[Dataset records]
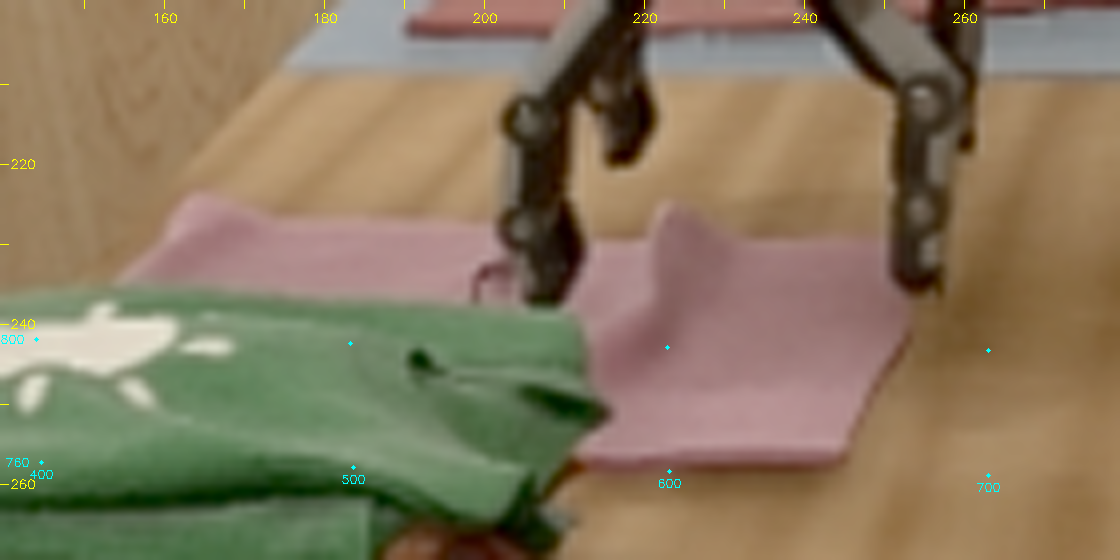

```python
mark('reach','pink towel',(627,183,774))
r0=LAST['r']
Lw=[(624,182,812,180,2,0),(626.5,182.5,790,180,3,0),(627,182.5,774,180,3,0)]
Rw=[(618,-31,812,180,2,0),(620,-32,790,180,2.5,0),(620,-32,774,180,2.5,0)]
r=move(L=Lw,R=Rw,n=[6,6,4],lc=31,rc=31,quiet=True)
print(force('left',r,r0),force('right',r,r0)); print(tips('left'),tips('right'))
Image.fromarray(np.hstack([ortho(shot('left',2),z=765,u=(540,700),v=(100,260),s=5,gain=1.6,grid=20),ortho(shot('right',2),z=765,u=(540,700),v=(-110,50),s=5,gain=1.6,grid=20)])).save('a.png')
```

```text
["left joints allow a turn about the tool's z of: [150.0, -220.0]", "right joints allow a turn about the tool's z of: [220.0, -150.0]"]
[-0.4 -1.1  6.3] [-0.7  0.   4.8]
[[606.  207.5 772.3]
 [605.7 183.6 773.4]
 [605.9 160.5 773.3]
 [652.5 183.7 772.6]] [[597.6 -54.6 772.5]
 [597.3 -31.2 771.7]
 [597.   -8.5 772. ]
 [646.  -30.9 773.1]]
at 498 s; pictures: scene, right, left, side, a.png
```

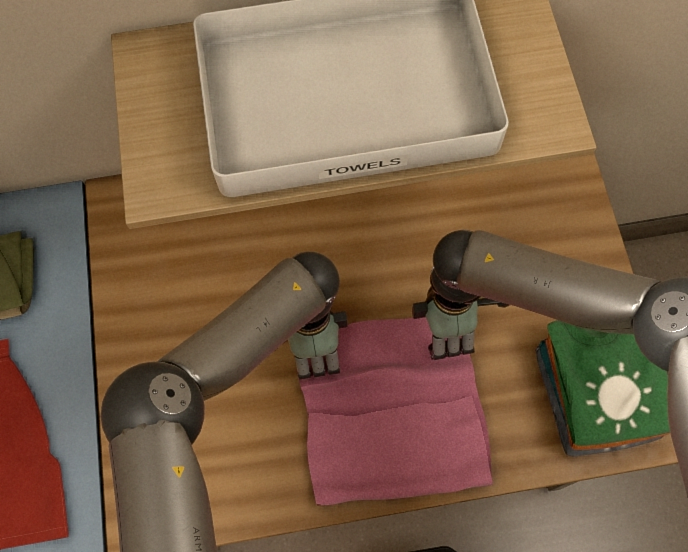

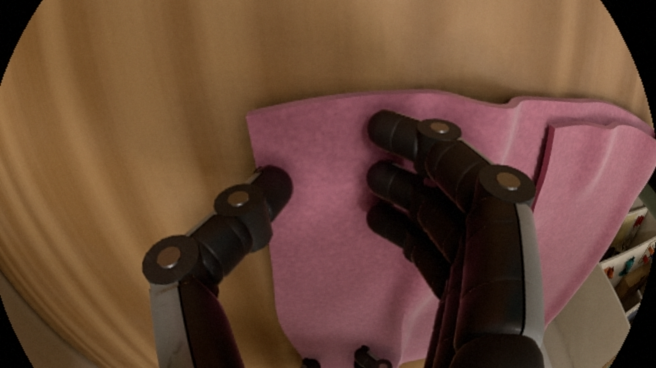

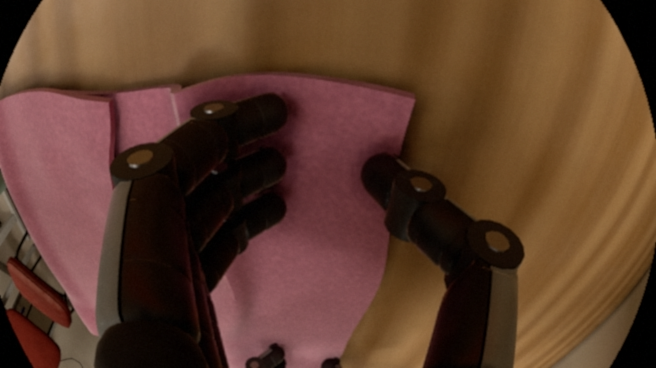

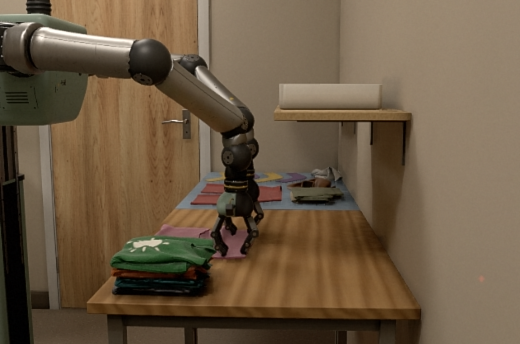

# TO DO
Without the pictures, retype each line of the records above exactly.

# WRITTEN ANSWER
```python
mark('reach','pink towel',(627,183,774))
r0=LAST['r']
Lw=[(624,182,812,180,2,0),(626.5,182.5,790,180,3,0),(627,182.5,774,180,3,0)]
Rw=[(618,-31,812,180,2,0),(620,-32,790,180,2.5,0),(620,-32,774,180,2.5,0)]
r=move(L=Lw,R=Rw,n=[6,6,4],lc=31,rc=31,quiet=True)
print(force('left',r,r0),force('right',r,r0)); print(tips('left'),tips('right'))
Image.fromarray(np.hstack([ortho(shot('left',2),z=765,u=(540,700),v=(100,260),s=5,gain=1.6,grid=20),ortho(shot('right',2),z=765,u=(540,700),v=(-110,50),s=5,gain=1.6,grid=20)])).save('a.png')
```

```text
["left joints allow a turn about the tool's z of: [150.0, -220.0]", "right joints allow a turn about the tool's z of: [220.0, -150.0]"]
[-0.4 -1.1  6.3] [-0.7  0.   4.8]
[[606.  207.5 772.3]
 [605.7 183.6 773.4]
 [605.9 160.5 773.3]
 [652.5 183.7 772.6]] [[597.6 -54.6 772.5]
 [597.3 -31.2 771.7]
 [597.   -8.5 772. ]
 [646.  -30.9 773.1]]
at 498 s; pictures: scene, right, left, side, a.png
```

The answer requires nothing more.